ReaperCI Documentation

ReaperCI documentation

Production rollback drill

Run this drill in staging before the first production release and repeat it after material deployment or connector changes. ReaperCI rollback is exact-target and creates a new deployment record; it never rewrites history.

Establish two known releases

  1. Deploy release A to staging and verify its health and user-visible behavior.
  2. Deploy release B using the same repository, target, and runtime identity (container name for a single container, Compose path for Compose).
  3. Open release B in Deploys, inspect live state, and record the prior successful deployment ID shown as the rollback target.

With the CLI:

reaperci deploys inspect 18
reaperci deploys rollback-target 18
reaperci deploys compare 18 --base 17

Review image, commit, target, arguments, environment, health policy, and the exact target ID. Do not continue if the displayed target is not release A.

Execute and verify

reaperci deploys rollback 18 --target-id 17 --confirm

Approve the new rollback deployment as a human when the environment is protected.
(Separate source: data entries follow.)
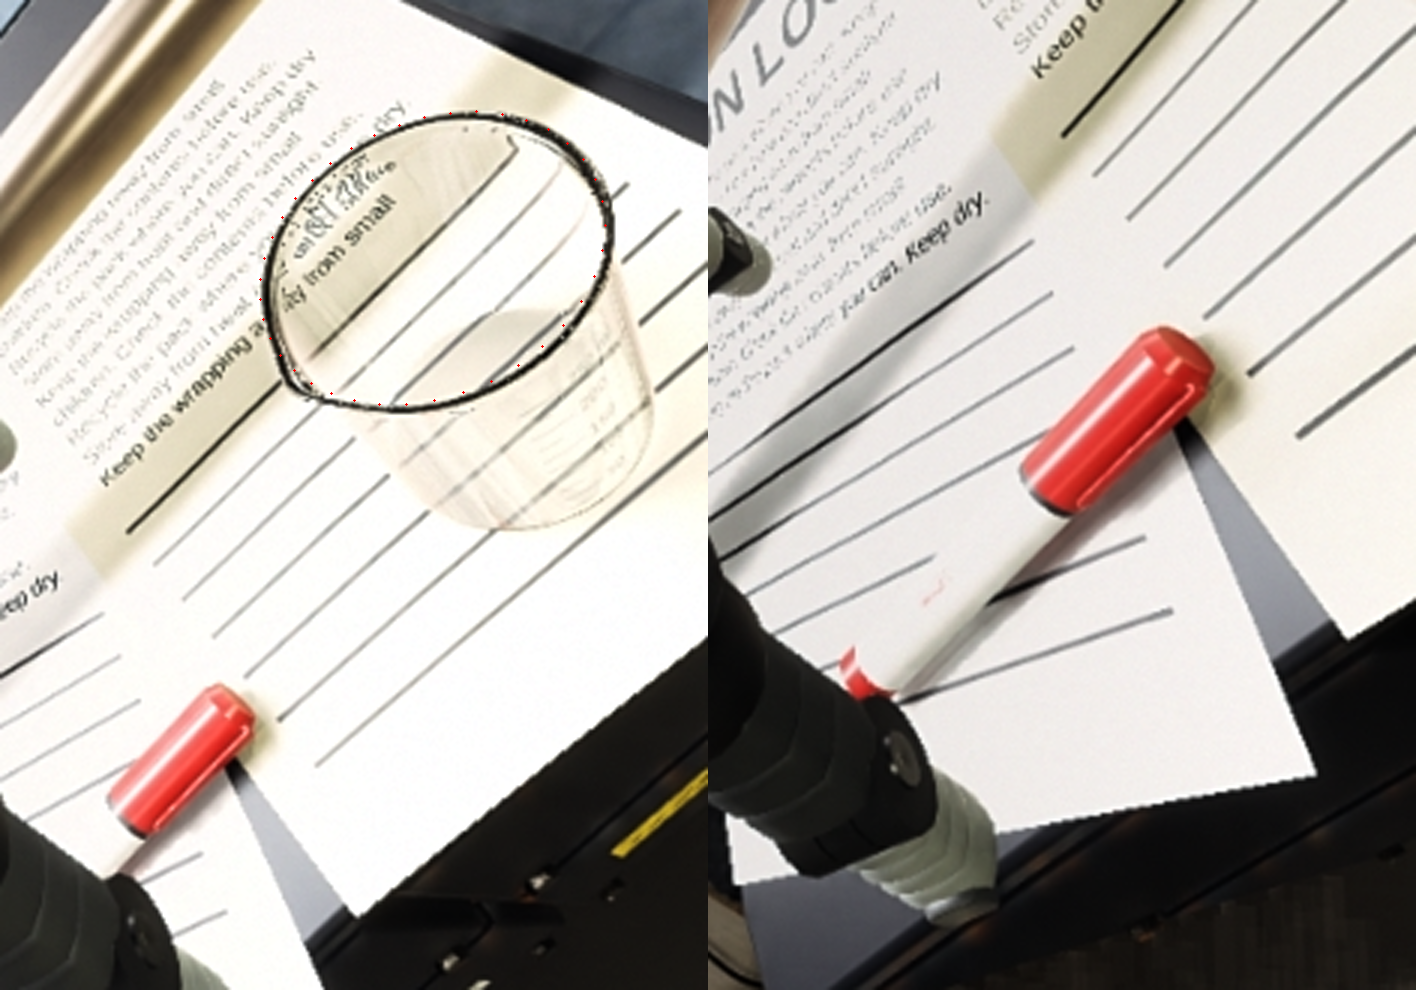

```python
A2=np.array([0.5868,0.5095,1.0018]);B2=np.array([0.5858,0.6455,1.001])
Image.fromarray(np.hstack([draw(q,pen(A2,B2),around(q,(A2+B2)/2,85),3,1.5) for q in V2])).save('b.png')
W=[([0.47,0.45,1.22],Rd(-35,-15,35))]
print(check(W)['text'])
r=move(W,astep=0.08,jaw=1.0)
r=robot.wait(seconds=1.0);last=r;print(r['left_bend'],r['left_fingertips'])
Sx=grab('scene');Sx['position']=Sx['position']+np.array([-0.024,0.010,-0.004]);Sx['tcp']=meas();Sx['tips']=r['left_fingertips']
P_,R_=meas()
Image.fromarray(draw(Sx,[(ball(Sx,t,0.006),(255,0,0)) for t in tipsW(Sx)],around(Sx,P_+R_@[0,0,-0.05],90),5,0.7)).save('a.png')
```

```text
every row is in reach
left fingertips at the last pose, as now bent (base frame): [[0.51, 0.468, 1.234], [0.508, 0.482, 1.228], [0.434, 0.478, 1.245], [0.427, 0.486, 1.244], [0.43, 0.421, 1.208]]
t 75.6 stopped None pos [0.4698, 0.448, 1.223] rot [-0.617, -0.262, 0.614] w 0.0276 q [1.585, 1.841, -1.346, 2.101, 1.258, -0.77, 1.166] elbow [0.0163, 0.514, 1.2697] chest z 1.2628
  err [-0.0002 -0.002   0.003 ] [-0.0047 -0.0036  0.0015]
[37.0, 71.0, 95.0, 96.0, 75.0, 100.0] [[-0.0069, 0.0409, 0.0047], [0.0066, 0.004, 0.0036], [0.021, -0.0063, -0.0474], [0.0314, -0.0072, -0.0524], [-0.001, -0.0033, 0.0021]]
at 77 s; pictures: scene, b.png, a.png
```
Confirm the health gate passes, live inspection reports release A's image, the public application behavior is restored, and the audit log attributes both request and approval. If another release changed the target after review, ReaperCI rejects the stale confirmation; inspect and compare again.

Automatic rollback

Set autoRollback: true with a meaningful health check. Before a Compose change, ReaperCI must capture a complete running snapshot with an immutable sha256: image ID for every service; otherwise it fails the deployment before mutation. A failed release queues the captured single-container or Compose image snapshot automatically. Compose rollback uses a temporary override with --no-build --pull never, so the previous images must still exist on the target. Protected- environment policy still applies. Automatic rollback does not reverse application database migrations. Use an application-specific compatible schema strategy or a separately reviewed data recovery plan.

Record drill date, release IDs, response time, health evidence, application verification, and any manual step. A rollback button that has not been exercised against the real server is not a release gate.